Um 19:00 machte das Schwimmbad auf (scheint eigentlich der Gemeinde zu gehören, obwohl Europarcs dransteht und die Gäste freien Zutritt haben) und ich ging mit den 3 Jungs plantschen.
Meine Frau hatte für den nächsten Morgen Brötchen bestellt, die man um 09:00 bei der Rezeption abholen konnte. Waren OK, wenn auch nicht berauschend - Holland halt, Brot und Brötchen können die einfach nicht.
Nach dem Frühstück gings ab nach Lelystad, die Kinder brauchten (mal wieder) neue Hosen. Sind zwar 32 km, aber die Anfahrt über den Markermeerdamm geht ja ratz-fatz.
Nach dem Einkauf gabs bei der Aida Mittagessen (Pommesbude am Markermeerdamm) und dann gings zurück nach Enkhuizen und nach einem Stop bei Aldi zurück auf den Stellplatz.
Nachmittags gings nochmal ins Schwimmbad und zum Abendessen hab ich den Powerkocher ausgepackt und dann gabs indisches Curry mit Reis, Poppadoms und Nan.
Der nächste Tag sah ziemlich trübe aus – aber im Schwimmbad ist es ja immer warm :-) und einmal Joggen hat auch nicht geschadet. Oben auf dem Deich, hin mit Gegenwind und zurück herrlich leicht.

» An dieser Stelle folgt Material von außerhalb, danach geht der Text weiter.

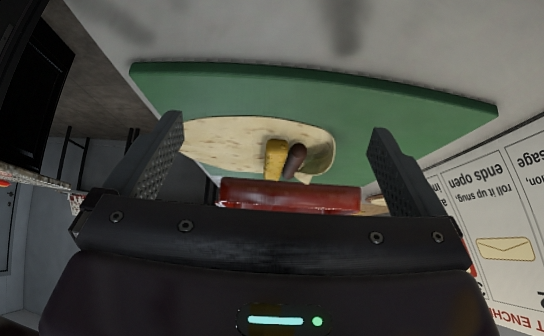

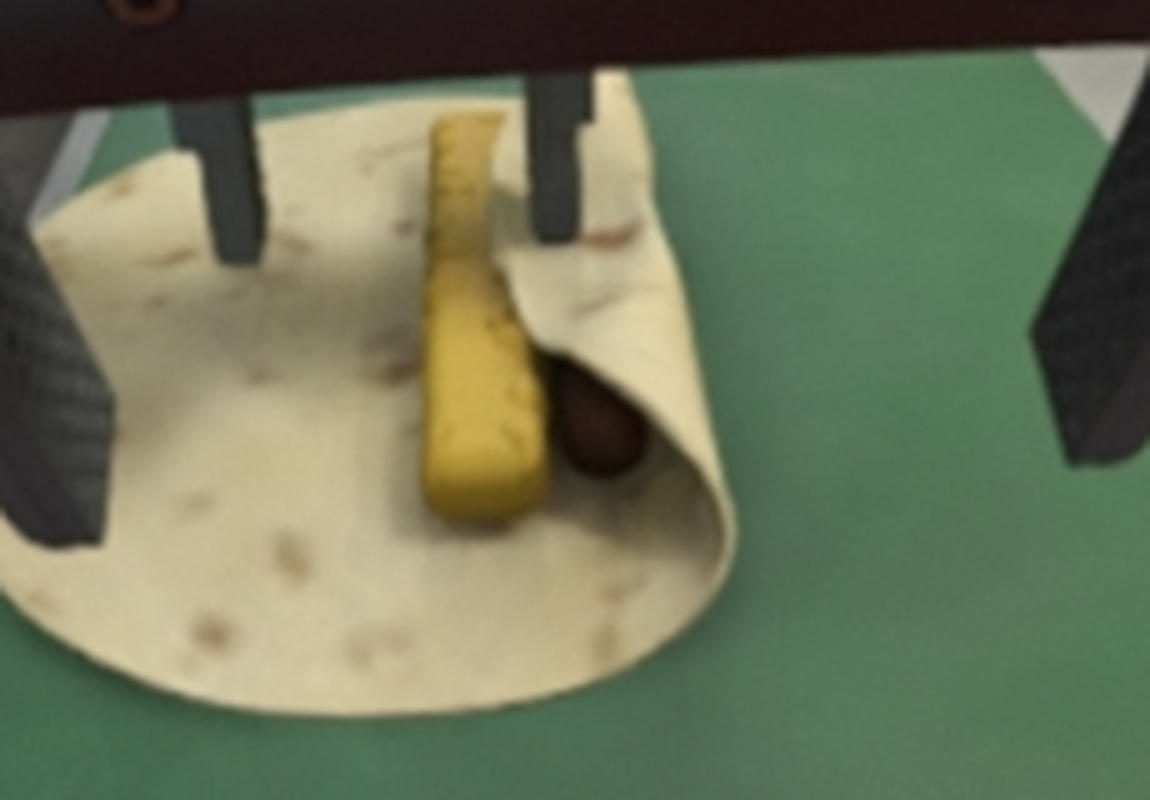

Sonntag morgen haben wir dann alles wieder zusammengepackt und sind durch den Rückreisestau bei Eindhoven und mit einem Tankstop in Elten wieder wohlbehalten nach Dortmund zurückgekehrt.
Was war sonst:
- Die auf dem Nordtreffen neu abgedichtete Dachluke hat tadellos dichtgehalten
- Die aufgeschmiedeten Federn hinten machen wirklich einen großen Unterschied beim Fahren (bessere Federung hinten).